En septembre dernier, le secrétaire général de l'ONU Antonio Guterres encourageait la société civile à réclamer « des comptes » aux dirigeants de la planète, rappelant que le monde a deux ans pour agir contre le changement climatique, faute de quoi il affrontera des "conséquences désastreuses ».

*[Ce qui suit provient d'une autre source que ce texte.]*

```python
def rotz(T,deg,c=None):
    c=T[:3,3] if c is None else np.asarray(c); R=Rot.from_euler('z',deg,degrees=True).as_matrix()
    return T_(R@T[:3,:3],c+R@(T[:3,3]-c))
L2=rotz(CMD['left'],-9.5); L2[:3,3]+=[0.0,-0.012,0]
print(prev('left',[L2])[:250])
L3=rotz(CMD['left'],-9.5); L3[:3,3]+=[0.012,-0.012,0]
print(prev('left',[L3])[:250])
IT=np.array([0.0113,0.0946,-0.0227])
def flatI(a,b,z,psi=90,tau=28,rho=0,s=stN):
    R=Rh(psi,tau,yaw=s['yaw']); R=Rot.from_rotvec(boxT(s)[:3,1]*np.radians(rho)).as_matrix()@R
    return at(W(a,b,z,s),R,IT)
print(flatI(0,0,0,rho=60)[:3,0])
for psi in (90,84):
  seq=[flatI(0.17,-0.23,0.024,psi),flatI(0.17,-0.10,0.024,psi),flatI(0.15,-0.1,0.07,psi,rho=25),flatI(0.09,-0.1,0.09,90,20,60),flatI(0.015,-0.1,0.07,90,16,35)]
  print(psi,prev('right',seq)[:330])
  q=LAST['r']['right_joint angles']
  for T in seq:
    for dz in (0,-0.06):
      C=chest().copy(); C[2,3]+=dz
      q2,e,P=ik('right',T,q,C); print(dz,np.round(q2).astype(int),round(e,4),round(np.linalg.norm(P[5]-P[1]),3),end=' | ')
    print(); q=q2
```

Nous, citoyens, répondons à cet appel. Nous exigeons de l'Union Européenne qu'elle prenne immédiatement des mesures pour s'engager fermement contre les pratiques irrespectueuses des multinationales empêchant un changement décisif de paradigme :

1/ Halte au plastique à usage unique
- Sanctionner les entreprises productrices de plastique à usage unique
- Encourager et accompagner les entreprises dans la mise en place de circuits de consigne réutilisable
- Inciter et soutenir la vente en vrac, et imposer aux entreprises un pourcentage maximal de poids d'emballage plastique sur les produits vendus

2/ Halte à l'obsolescence programmée
- Imposer aux fabricants une durée minimale, adaptée aux objets, de disponibilité des pièces détachées à des prix raisonnables
- Mettre en place un fonds dédié à la réparation pourrait constituer la première étape de l’affirmation d’un droit à la réparation pour les citoyens.
- Limiter les abus de position dominante de certains fabricants, et interdire les pratiques qui complexifient la réparation par les usagers et les réparateurs indépendants

3/ Halte à un système fiscal injuste
- Sanctionner fortement, et proportionnellement à leurs bénéfices réels, les entreprises pratiquant l'évasion fiscale
- Obliger les entreprises à payer leur juste part d'impôts
- Interdire la spéculation financière à outrance

4/ Halte au soutien des énergies fossiles
- Interdire aux entreprises européennes de soutenir ou de participer à des projets à impact climatique, environnemental et social négatif
- Interdire les lobbies prônant le développement ou l'utilisation des énergies fossiles
- Obliger les entreprises à mettre en place un plan de transition énergétique réaliste et ambitieux avec obligation de publication de résultats

 

(1) Source : étude du think tank américain World Ressources Institute et de deux centres de recherche britanniques (le Grantham Research Institute et le Center for Climate Change Economics and Policy). Suite à la COP21, les Etats s'étaient engagés à limiter le réchauffement climatique à 2 degrés Celsius par rapport à 1880 d'ici à 2100. Le rapport indique que 58 pays ont voté des lois et pris des mesures nationales pour réduire leurs émissions de CO2 d'ici 2030, mais que seulement 16 pays sur 197 ont pris des mesures correspondant à ce qu'ils avaient promis. Pas un seul État membre de l’UE ne figure parmi ces 16 pays. L'Union Européenne, qui avait d'abord fixé des objectifs pour les 28 États membres, s'est par la suite donné un objectif général, sans préciser les ambitions de chaque État membre... et 7 pays de l'UE n'ont aucun objectif national.

(2): Un document interne révélé par Greenpeace montre comment BusinessEurope, actuellement présidé par Pierre Gattaz, ancien patron du Medef, entend faire capoter le projet d’introduire des objectifs climatiques plus ambitieux au niveau de l’Union européenne à l’horizon 2030.